Conventional doctors are schooled in using pharmaceuticals but not herbals, homeopathics, or other forms of more gentle treatment. The cynical part of me would refer back to point #1 about the monetary basis of healthcare. Pharmaceutical companies have huge amounts of profit at stake and put a lot of attention on promoting their products to both patients and doctors. They position pharmaceutical drugs as the only solution to health problems.

Sanity strategies…

  • Be clear about your health biases and preferences. This helps you find the most suitable practitioners for you. For example, if you prefer prescription drugs only as a last resort, ask questions to find out if that is your doctor’s philosophy. If it isn’t, you can decide how you’ll manage that with your doctor or if you’ll look for another who’s a better match. It’s not a question of right or wrong, but whether there’s a fit or not.
  • Assemble a team of practitioners. A family physician is a must. He or she has a unique knowledge base, is able to prescribe pharmaceuticals if you need them, and is your access to the system including hospitals and labs. Other possibilities for your team include a medical doctor with functional training, a naturopathic doctor, Ayurvedic doctor, chiropractor, nutritionist, physiotherapist, Chinese medicine doctor, acupuncturist, massage therapist, psychologist, and energy practitioner.
  • Seek out practitioners before you are in a health crisis, if possible. Consult friends with similar values and preferences for recommendations. You can also find on-line reviews in some cases.
  • Arrange for an introductory meeting. My current GP booked a “meet and greet” appointment with me when I enquired about becoming a patient in her practice. These days there is more emphasis on the patient-doctor relationship. I think it’s fair on both sides to meet before diving in so there is the space to develop rapport.

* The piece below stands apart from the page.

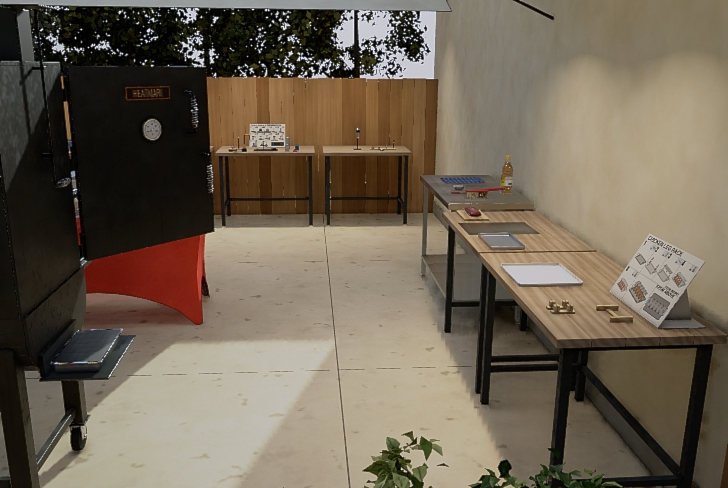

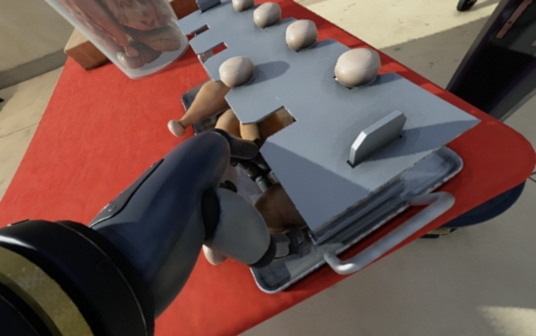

3. Your doctor is confined by the system – e.g. office policies and constraints of the insurance plan that covers your care.

This system can be a brutal workplace for your doctor. In the following video, a family physician shares her experience. This was filmed at Dr. Pamela Wible’s physician retreat. Pamela Wible is a medical doctor who has humanized her medical practice and is on a mission to reduce physician suicide.

This doctor is not alone in her experience. In 2014, Atlantic Magazine investigated the issue of disillusioned doctors. According to “Doctors Tell All—and It’s Bad”

…students (like the doctors they will become) are overworked and overtired, and they realize that there is too much work to be done in too little time. And because the medical-education system largely ignores the emotional side of health care…doctors end up distancing themselves unthinkingly from what they are seeing.

Dr. Daniel Friedland is addressing the issue by providing conscious leadership and resiliency training for healthcare providers. He, like Dr. Wible, is doing his best to help his colleagues navigate the broken system without being broken by it. The question is, just who is fixing the system?